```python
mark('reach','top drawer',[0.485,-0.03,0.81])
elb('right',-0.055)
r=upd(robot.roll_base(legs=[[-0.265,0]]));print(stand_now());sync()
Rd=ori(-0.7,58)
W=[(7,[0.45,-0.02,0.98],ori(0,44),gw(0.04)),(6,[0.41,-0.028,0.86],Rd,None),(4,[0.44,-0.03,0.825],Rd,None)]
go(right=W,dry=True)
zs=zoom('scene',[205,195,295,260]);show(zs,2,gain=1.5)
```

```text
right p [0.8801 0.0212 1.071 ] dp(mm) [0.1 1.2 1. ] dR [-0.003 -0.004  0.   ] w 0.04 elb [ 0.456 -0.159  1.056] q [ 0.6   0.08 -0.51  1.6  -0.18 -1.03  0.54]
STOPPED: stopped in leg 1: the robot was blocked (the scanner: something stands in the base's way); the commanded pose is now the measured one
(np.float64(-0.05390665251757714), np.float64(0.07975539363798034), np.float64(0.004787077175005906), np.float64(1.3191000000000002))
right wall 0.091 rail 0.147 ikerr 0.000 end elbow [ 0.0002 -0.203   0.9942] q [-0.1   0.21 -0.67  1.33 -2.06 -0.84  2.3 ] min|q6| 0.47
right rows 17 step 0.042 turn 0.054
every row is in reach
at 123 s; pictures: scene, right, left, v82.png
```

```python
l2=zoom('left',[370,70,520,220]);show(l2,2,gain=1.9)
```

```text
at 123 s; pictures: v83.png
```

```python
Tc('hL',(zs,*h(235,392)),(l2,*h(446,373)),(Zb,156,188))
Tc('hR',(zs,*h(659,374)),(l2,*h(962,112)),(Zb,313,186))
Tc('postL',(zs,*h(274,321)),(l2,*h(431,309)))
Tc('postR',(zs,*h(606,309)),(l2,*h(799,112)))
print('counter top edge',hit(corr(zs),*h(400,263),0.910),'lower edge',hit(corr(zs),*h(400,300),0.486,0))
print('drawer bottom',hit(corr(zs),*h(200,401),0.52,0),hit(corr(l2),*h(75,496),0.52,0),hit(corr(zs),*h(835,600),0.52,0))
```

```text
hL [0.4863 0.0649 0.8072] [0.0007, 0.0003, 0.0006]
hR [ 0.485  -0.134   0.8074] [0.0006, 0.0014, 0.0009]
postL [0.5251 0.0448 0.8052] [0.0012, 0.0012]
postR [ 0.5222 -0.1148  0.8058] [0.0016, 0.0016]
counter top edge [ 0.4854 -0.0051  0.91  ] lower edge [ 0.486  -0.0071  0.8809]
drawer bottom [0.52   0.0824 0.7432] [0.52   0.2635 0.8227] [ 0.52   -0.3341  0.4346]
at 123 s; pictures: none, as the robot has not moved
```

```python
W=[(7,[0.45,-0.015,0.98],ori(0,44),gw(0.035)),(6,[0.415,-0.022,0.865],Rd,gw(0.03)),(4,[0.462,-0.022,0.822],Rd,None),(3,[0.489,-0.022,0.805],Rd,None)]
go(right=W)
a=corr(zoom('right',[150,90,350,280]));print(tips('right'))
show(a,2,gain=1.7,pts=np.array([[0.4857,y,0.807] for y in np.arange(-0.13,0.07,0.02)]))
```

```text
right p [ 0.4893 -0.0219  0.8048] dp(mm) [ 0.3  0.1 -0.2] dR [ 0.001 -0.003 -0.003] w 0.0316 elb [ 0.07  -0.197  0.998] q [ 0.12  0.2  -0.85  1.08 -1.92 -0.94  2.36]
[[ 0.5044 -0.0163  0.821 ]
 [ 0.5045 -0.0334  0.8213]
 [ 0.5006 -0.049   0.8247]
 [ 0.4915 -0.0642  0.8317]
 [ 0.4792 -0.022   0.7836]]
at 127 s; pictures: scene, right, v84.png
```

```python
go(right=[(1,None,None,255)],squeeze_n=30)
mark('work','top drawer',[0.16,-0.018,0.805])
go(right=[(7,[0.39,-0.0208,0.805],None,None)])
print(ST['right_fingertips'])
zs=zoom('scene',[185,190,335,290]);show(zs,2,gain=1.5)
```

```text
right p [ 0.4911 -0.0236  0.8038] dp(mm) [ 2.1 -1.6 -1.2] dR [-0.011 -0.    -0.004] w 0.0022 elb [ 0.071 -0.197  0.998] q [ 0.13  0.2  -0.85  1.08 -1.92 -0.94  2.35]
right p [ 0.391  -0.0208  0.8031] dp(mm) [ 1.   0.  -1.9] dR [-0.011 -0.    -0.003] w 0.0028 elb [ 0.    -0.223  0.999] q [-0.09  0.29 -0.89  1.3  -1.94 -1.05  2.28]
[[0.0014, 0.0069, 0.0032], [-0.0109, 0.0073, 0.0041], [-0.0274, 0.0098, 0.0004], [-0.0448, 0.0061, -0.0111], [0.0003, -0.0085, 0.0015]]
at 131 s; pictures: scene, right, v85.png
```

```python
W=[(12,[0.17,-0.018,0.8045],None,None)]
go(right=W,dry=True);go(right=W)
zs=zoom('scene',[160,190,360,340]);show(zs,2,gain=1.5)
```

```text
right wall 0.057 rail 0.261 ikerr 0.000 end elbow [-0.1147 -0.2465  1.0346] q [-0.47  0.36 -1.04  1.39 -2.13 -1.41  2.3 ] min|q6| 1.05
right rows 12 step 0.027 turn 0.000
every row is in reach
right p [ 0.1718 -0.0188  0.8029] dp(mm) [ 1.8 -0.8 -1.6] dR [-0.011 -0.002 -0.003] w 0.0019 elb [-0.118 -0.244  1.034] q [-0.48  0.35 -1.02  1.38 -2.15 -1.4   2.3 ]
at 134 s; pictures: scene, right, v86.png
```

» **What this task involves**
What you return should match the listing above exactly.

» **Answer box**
```python
mark('reach','top drawer',[0.485,-0.03,0.81])
elb('right',-0.055)
r=upd(robot.roll_base(legs=[[-0.265,0]]));print(stand_now());sync()
Rd=ori(-0.7,58)
W=[(7,[0.45,-0.02,0.98],ori(0,44),gw(0.04)),(6,[0.41,-0.028,0.86],Rd,None),(4,[0.44,-0.03,0.825],Rd,None)]
go(right=W,dry=True)
zs=zoom('scene',[205,195,295,260]);show(zs,2,gain=1.5)
```

```text
right p [0.8801 0.0212 1.071 ] dp(mm) [0.1 1.2 1. ] dR [-0.003 -0.004  0.   ] w 0.04 elb [ 0.456 -0.159  1.056] q [ 0.6   0.08 -0.51  1.6  -0.18 -1.03  0.54]
STOPPED: stopped in leg 1: the robot was blocked (the scanner: something stands in the base's way); the commanded pose is now the measured one
(np.float64(-0.05390665251757714), np.float64(0.07975539363798034), np.float64(0.004787077175005906), np.float64(1.3191000000000002))
right wall 0.091 rail 0.147 ikerr 0.000 end elbow [ 0.0002 -0.203   0.9942] q [-0.1   0.21 -0.67  1.33 -2.06 -0.84  2.3 ] min|q6| 0.47
right rows 17 step 0.042 turn 0.054
every row is in reach
at 123 s; pictures: scene, right, left, v82.png
```

```python
l2=zoom('left',[370,70,520,220]);show(l2,2,gain=1.9)
```

```text
at 123 s; pictures: v83.png
```

```python
Tc('hL',(zs,*h(235,392)),(l2,*h(446,373)),(Zb,156,188))
Tc('hR',(zs,*h(659,374)),(l2,*h(962,112)),(Zb,313,186))
Tc('postL',(zs,*h(274,321)),(l2,*h(431,309)))
Tc('postR',(zs,*h(606,309)),(l2,*h(799,112)))
print('counter top edge',hit(corr(zs),*h(400,263),0.910),'lower edge',hit(corr(zs),*h(400,300),0.486,0))
print('drawer bottom',hit(corr(zs),*h(200,401),0.52,0),hit(corr(l2),*h(75,496),0.52,0),hit(corr(zs),*h(835,600),0.52,0))
```

```text
hL [0.4863 0.0649 0.8072] [0.0007, 0.0003, 0.0006]
hR [ 0.485  -0.134   0.8074] [0.0006, 0.0014, 0.0009]
postL [0.5251 0.0448 0.8052] [0.0012, 0.0012]
postR [ 0.5222 -0.1148  0.8058] [0.0016, 0.0016]
counter top edge [ 0.4854 -0.0051  0.91  ] lower edge [ 0.486  -0.0071  0.8809]
drawer bottom [0.52   0.0824 0.7432] [0.52   0.2635 0.8227] [ 0.52   -0.3341  0.4346]
at 123 s; pictures: none, as the robot has not moved
```

```python
W=[(7,[0.45,-0.015,0.98],ori(0,44),gw(0.035)),(6,[0.415,-0.022,0.865],Rd,gw(0.03)),(4,[0.462,-0.022,0.822],Rd,None),(3,[0.489,-0.022,0.805],Rd,None)]
go(right=W)
a=corr(zoom('right',[150,90,350,280]));print(tips('right'))
show(a,2,gain=1.7,pts=np.array([[0.4857,y,0.807] for y in np.arange(-0.13,0.07,0.02)]))
```

```text
right p [ 0.4893 -0.0219  0.8048] dp(mm) [ 0.3  0.1 -0.2] dR [ 0.001 -0.003 -0.003] w 0.0316 elb [ 0.07  -0.197  0.998] q [ 0.12  0.2  -0.85  1.08 -1.92 -0.94  2.36]
[[ 0.5044 -0.0163  0.821 ]
 [ 0.5045 -0.0334  0.8213]
 [ 0.5006 -0.049   0.8247]
 [ 0.4915 -0.0642  0.8317]
 [ 0.4792 -0.022   0.7836]]
at 127 s; pictures: scene, right, v84.png
```

```python
go(right=[(1,None,None,255)],squeeze_n=30)
mark('work','top drawer',[0.16,-0.018,0.805])
go(right=[(7,[0.39,-0.0208,0.805],None,None)])
print(ST['right_fingertips'])
zs=zoom('scene',[185,190,335,290]);show(zs,2,gain=1.5)
```

```text
right p [ 0.4911 -0.0236  0.8038] dp(mm) [ 2.1 -1.6 -1.2] dR [-0.011 -0.    -0.004] w 0.0022 elb [ 0.071 -0.197  0.998] q [ 0.13  0.2  -0.85  1.08 -1.92 -0.94  2.35]
right p [ 0.391  -0.0208  0.8031] dp(mm) [ 1.   0.  -1.9] dR [-0.011 -0.    -0.003] w 0.0028 elb [ 0.    -0.223  0.999] q [-0.09  0.29 -0.89  1.3  -1.94 -1.05  2.28]
[[0.0014, 0.0069, 0.0032], [-0.0109, 0.0073, 0.0041], [-0.0274, 0.0098, 0.0004], [-0.0448, 0.0061, -0.0111], [0.0003, -0.0085, 0.0015]]
at 131 s; pictures: scene, right, v85.png
```

```python
W=[(12,[0.17,-0.018,0.8045],None,None)]
go(right=W,dry=True);go(right=W)
zs=zoom('scene',[160,190,360,340]);show(zs,2,gain=1.5)
```

```text
right wall 0.057 rail 0.261 ikerr 0.000 end elbow [-0.1147 -0.2465  1.0346] q [-0.47  0.36 -1.04  1.39 -2.13 -1.41  2.3 ] min|q6| 1.05
right rows 12 step 0.027 turn 0.000
every row is in reach
right p [ 0.1718 -0.0188  0.8029] dp(mm) [ 1.8 -0.8 -1.6] dR [-0.011 -0.002 -0.003] w 0.0019 elb [-0.118 -0.244  1.034] q [-0.48  0.35 -1.02  1.38 -2.15 -1.4   2.3 ]
at 134 s; pictures: scene, right, v86.png
```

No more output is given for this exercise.